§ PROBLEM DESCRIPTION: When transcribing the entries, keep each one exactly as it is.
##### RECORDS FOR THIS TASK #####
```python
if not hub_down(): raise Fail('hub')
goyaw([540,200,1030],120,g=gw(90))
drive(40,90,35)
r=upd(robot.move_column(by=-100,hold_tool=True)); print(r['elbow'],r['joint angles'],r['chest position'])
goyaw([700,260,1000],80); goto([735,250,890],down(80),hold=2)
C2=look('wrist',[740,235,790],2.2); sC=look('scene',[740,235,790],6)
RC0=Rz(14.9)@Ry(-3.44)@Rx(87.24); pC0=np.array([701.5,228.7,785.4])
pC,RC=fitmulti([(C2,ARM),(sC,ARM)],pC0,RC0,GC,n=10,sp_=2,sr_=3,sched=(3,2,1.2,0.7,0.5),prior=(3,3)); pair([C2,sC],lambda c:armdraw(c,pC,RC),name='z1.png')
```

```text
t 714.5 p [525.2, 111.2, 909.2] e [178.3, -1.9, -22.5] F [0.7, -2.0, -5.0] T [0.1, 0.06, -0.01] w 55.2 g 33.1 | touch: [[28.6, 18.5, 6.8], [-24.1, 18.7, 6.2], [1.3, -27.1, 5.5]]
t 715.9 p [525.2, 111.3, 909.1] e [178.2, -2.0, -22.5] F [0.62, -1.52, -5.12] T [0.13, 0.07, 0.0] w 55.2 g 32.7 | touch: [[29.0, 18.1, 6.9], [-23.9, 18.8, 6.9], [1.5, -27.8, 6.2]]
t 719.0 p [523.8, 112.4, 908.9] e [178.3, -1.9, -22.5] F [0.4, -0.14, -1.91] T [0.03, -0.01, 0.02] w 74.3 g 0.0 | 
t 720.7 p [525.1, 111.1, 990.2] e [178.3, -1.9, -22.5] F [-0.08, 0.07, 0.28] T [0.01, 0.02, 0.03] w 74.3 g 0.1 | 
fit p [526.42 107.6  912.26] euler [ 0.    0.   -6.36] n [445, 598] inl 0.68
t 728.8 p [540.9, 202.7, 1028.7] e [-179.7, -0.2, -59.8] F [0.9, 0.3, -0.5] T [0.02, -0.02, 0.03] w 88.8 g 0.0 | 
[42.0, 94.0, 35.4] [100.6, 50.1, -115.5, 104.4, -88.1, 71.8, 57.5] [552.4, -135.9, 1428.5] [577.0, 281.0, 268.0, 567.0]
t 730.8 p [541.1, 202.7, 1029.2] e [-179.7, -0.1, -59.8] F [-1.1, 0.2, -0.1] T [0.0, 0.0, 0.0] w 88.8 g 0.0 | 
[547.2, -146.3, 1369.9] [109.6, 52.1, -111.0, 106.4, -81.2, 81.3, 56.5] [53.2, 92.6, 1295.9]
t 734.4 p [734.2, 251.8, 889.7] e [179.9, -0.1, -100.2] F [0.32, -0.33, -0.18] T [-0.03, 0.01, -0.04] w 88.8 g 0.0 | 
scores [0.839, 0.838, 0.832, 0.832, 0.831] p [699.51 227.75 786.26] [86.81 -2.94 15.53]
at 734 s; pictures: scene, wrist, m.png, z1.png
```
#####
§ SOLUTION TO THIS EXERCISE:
```python
if not hub_down(): raise Fail('hub')
goyaw([540,200,1030],120,g=gw(90))
drive(40,90,35)
r=upd(robot.move_column(by=-100,hold_tool=True)); print(r['elbow'],r['joint angles'],r['chest position'])
goyaw([700,260,1000],80); goto([735,250,890],down(80),hold=2)
C2=look('wrist',[740,235,790],2.2); sC=look('scene',[740,235,790],6)
RC0=Rz(14.9)@Ry(-3.44)@Rx(87.24); pC0=np.array([701.5,228.7,785.4])
pC,RC=fitmulti([(C2,ARM),(sC,ARM)],pC0,RC0,GC,n=10,sp_=2,sr_=3,sched=(3,2,1.2,0.7,0.5),prior=(3,3)); pair([C2,sC],lambda c:armdraw(c,pC,RC),name='z1.png')
```

```text
t 714.5 p [525.2, 111.2, 909.2] e [178.3, -1.9, -22.5] F [0.7, -2.0, -5.0] T [0.1, 0.06, -0.01] w 55.2 g 33.1 | touch: [[28.6, 18.5, 6.8], [-24.1, 18.7, 6.2], [1.3, -27.1, 5.5]]
t 715.9 p [525.2, 111.3, 909.1] e [178.2, -2.0, -22.5] F [0.62, -1.52, -5.12] T [0.13, 0.07, 0.0] w 55.2 g 32.7 | touch: [[29.0, 18.1, 6.9], [-23.9, 18.8, 6.9], [1.5, -27.8, 6.2]]
t 719.0 p [523.8, 112.4, 908.9] e [178.3, -1.9, -22.5] F [0.4, -0.14, -1.91] T [0.03, -0.01, 0.02] w 74.3 g 0.0 | 
t 720.7 p [525.1, 111.1, 990.2] e [178.3, -1.9, -22.5] F [-0.08, 0.07, 0.28] T [0.01, 0.02, 0.03] w 74.3 g 0.1 | 
fit p [526.42 107.6  912.26] euler [ 0.    0.   -6.36] n [445, 598] inl 0.68
t 728.8 p [540.9, 202.7, 1028.7] e [-179.7, -0.2, -59.8] F [0.9, 0.3, -0.5] T [0.02, -0.02, 0.03] w 88.8 g 0.0 | 
[42.0, 94.0, 35.4] [100.6, 50.1, -115.5, 104.4, -88.1, 71.8, 57.5] [552.4, -135.9, 1428.5] [577.0, 281.0, 268.0, 567.0]
t 730.8 p [541.1, 202.7, 1029.2] e [-179.7, -0.1, -59.8] F [-1.1, 0.2, -0.1] T [0.0, 0.0, 0.0] w 88.8 g 0.0 | 
[547.2, -146.3, 1369.9] [109.6, 52.1, -111.0, 106.4, -81.2, 81.3, 56.5] [53.2, 92.6, 1295.9]
t 734.4 p [734.2, 251.8, 889.7] e [179.9, -0.1, -100.2] F [0.32, -0.33, -0.18] T [-0.03, 0.01, -0.04] w 88.8 g 0.0 | 
scores [0.839, 0.838, 0.832, 0.832, 0.831] p [699.51 227.75 786.26] [86.81 -2.94 15.53]
at 734 s; pictures: scene, wrist, m.png, z1.png
```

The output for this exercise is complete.